Ok. So there is an open ball around y of some radius r, B(y,r) such that every vector in B(y,r) is in S, that's what 'near' means right? What does the set (x+B(y,r))/2 look like?
 
What does the set (x+B(y,r))/2 look like?

the set also have to be contained in S
 
robertdeniro said:
What does the set (x+B(y,r))/2 look like?

the set also have to be contained in S

Ok, then is that a neighborhood of (x+y)/2? Would that put (x+y)/2 in the interior of S?
 
Dick said:
Ok, then is that a neighborhood of (x+y)/2? Would that put (x+y)/2 in the interior of S?

i guess yes. not sure how the algebra would work here...
 
robertdeniro said:
i guess yes. not sure how the algebra would work here...

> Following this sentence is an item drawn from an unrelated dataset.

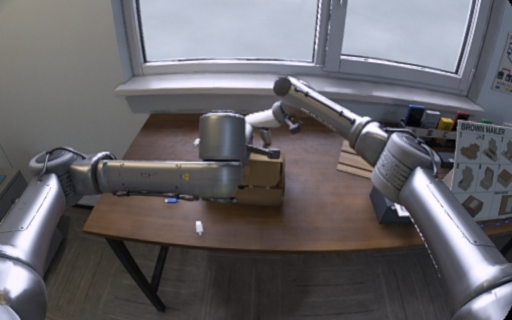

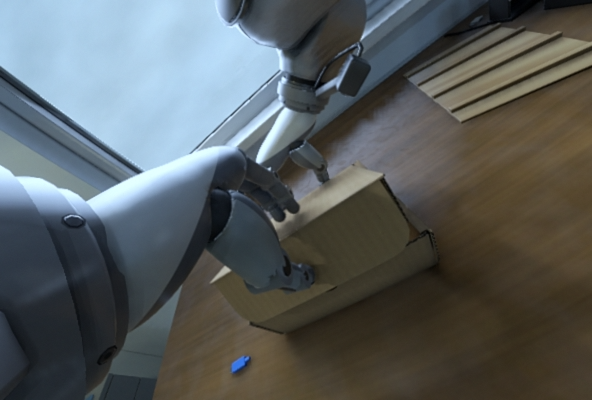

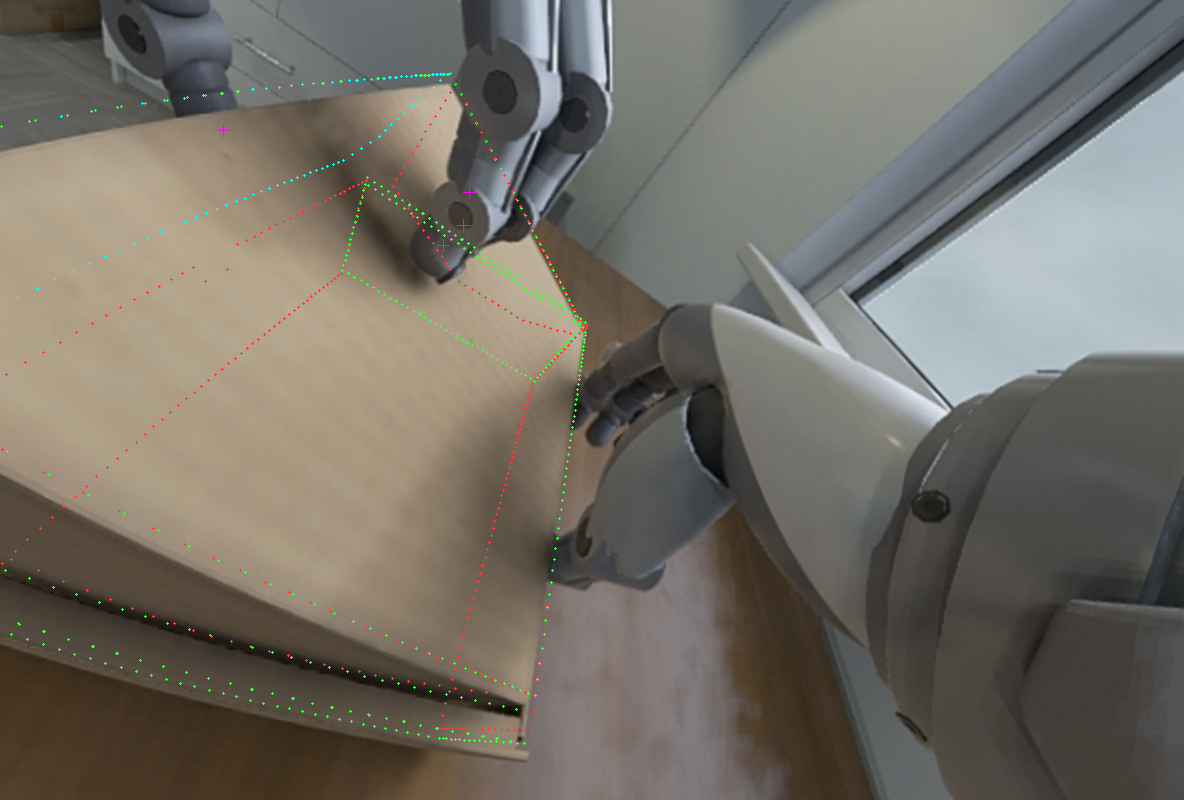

It's a vector space. Isn't B(y,r)/2=B(y/2,r/2)? Think about how a ball is defined. What would x/2+B(y/2,r/2) be in terms of a ball?
 
Dick said:
It's a vector space. Isn't B(y,r)/2=B(y/2,r/2)? Think about how a ball is defined. What would x/2+B(y/2,r/2) be in terms of a ball?

you lost me here. why is B(y,r)=B(y/2, r/2)?
 
  • #10
robertdeniro said:
you lost me here. why is B(y,r)=B(y/2, r/2)?

It isn't. B(y,r)/2=B(y/2,r/2). B(y,r) is the set of all vectors y+x where |x|<r, isn't it? What's B(y,r)/2? You are getting lost too easily. Try to visualize it.
 
  • #11
oops didnt see the /2

so B(y,r)/2 is multiplying every element in the ball by 1/2. so i see where the B(y/2, r/2) is coming from now.

so (x+B(y,r))/2 = x/2 + B(y/2, r/2) = B((x+y)/2, r/2)?

so this means B((x+y)/2, r/2) is also contained in S, hence (x+y)/2 is in the interior?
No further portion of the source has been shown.